WiFi 4 vs WiFi 5 vs WiFi 6. N vs AC vs AX. Wireless Speed Test & Router Benchmark. 2020

WiFi 4 vs WiFi 5 vs WiFi 6. N vs AC vs AX. Speed Test & Router Benchmark.

The computers used in this test had TP-Link and Asus internal wifi 6 cards.

(N or WiFi 4) TP-Link N450 TL-WR940N (AC or WiFi 5) Asus AC1900 RT-AC68U TP-Link AC2600 Archer A10 vs (AX or Wifi 6) D-Link AX5400 DIR-X5460, TP-Link AX1800 AX20, AX1500 AX10

802.11n or WiFi 4 2007
802.11n is an amendment that improves upon the previous 802.11 standards, that had the first draft of certification published in 2006. The 802.11n standard was retroactively labelled as Wi-Fi 4 by the Wi-Fi Alliance.[36][37] The standard added support for multiple-input multiple-output antennas (MIMO). 802.11n operates on both the 2.4 GHz and the 5 GHz bands. Support for 5 GHz bands is optional. Its net data rate ranges from 54 Mbit/s to 600 Mbit/s. The IEEE has approved the amendment, and it was published in October 2009.[38][39] Prior to the final ratification, enterprises were already migrating to 802.11n networks based on the Wi-Fi Alliance's certification of products conforming to a 2007 draft of the 802.11n proposal.

802.11ac or WiFi 5 - 2013
IEEE 802.11ac-2013 is an amendment to IEEE 802.11, published in December 2013, that builds on 802.11n.[42] The 802.11ac standard was retroactively labelled as Wi-Fi 5 by Wi-Fi Alliance.[36][37] Changes compared to 802.11n include wider channels (80 or 160 MHz versus 40 MHz) in the 5 GHz band, more spatial streams (up to eight versus four), higher-order modulation (up to 256-QAM vs. 64-QAM), and the addition of Multi-user MIMO (MU-MIMO). The Wi-Fi Alliance separated the introduction of ac wireless products into two phases ("waves"), named "Wave 1" and "Wave 2".[43][44] From mid-2013, the alliance started certifying Wave 1 802.11ac products shipped by manufacturers, based on the IEEE 802.11ac Draft 3.0 (the IEEE standard was not finalized until later that year).[45] In 2016 Wi-Fi Alliance introduced the Wave 2 certification, to provide higher bandwidth and capacity than Wave 1 products.

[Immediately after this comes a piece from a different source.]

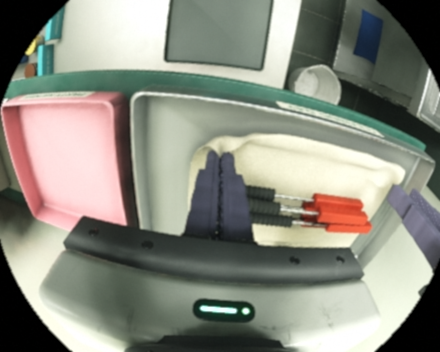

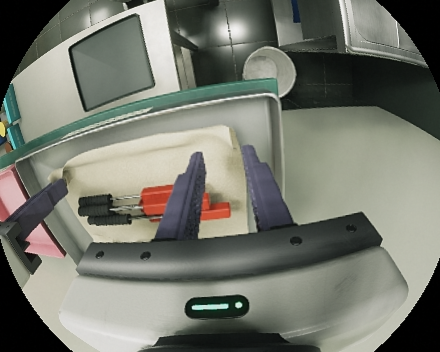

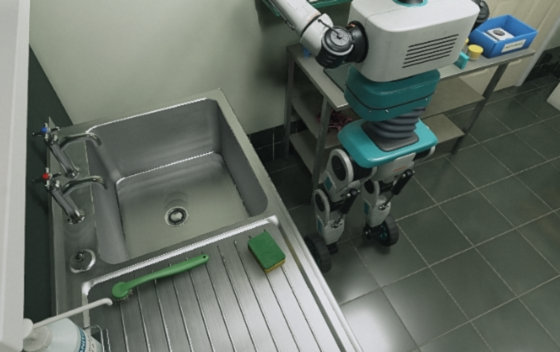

Wave 2 products include additional features like MU-MIMO, 160 MHz channel width support, support for more 5 GHz channels, and four spatial streams (with four antennas; compared to three in Wave 1 and 802.11n, and eight in IEEE's 802.11ax specification).[46][47]

802.11ax or WiFi 6 2020
IEEE 802.11ax (marketed as Wi-Fi 6 by the Wi-Fi Alliance) is the successor to 802.11ac, and will increase the efficiency of WLAN networks. This project has the goal of providing 4x the throughput of 802.11ac at the user layer,[62] having just 37% higher nominal data rates at the PHY layer.[63] The 802.11ax standard is expected to become an official IEEE specification in September 2020.[64] In the previous amendment of 802.11 (namely 802.11ac), Multi-User MIMO has been introduced, which is a spatial multiplexing technique. MU-MIMO allows the Access Point to form beams towards each Client, while transmitting information simultaneously. By doing so, the interference between Clients is reduced, and the overall throughput is increased, since multiple Clients can receive data at the same time. With 802.11ax, a similar multiplexing is introduced in the frequency domain, namely OFDMA. With this technique, multiple Clients are assigned with different Resource Units in the available spectrum. By doing so, an 80 MHz channel can be split into multiple Resource Units, so that multiple Clients receive different type of data over the same spectrum, simultaneously. In order to have enough subcarriers to support the requirements of OFDMA, four times as many subcarriers are needed than by the 802.11ac standard. In other words, for 20, 40, 80 and 160 MHz channels, there are 64, 128, 256 and 512 subcarriers in the 802.11ac standard, but 256, 512, 1024 and 2048 subcarriers in the 802.11ax standard. Since the available bandwidths have not changed and the number of subcarriers increases by a factor of 4, the subcarrier spacing is reduced by the same factor, which introduces 4 times longer OFDM symbols: for 802.11ac the duration of an OFDM symbol is 3.2 microseconds, and for 802.11ax it is 12.8 microseconds (both without guard intervals).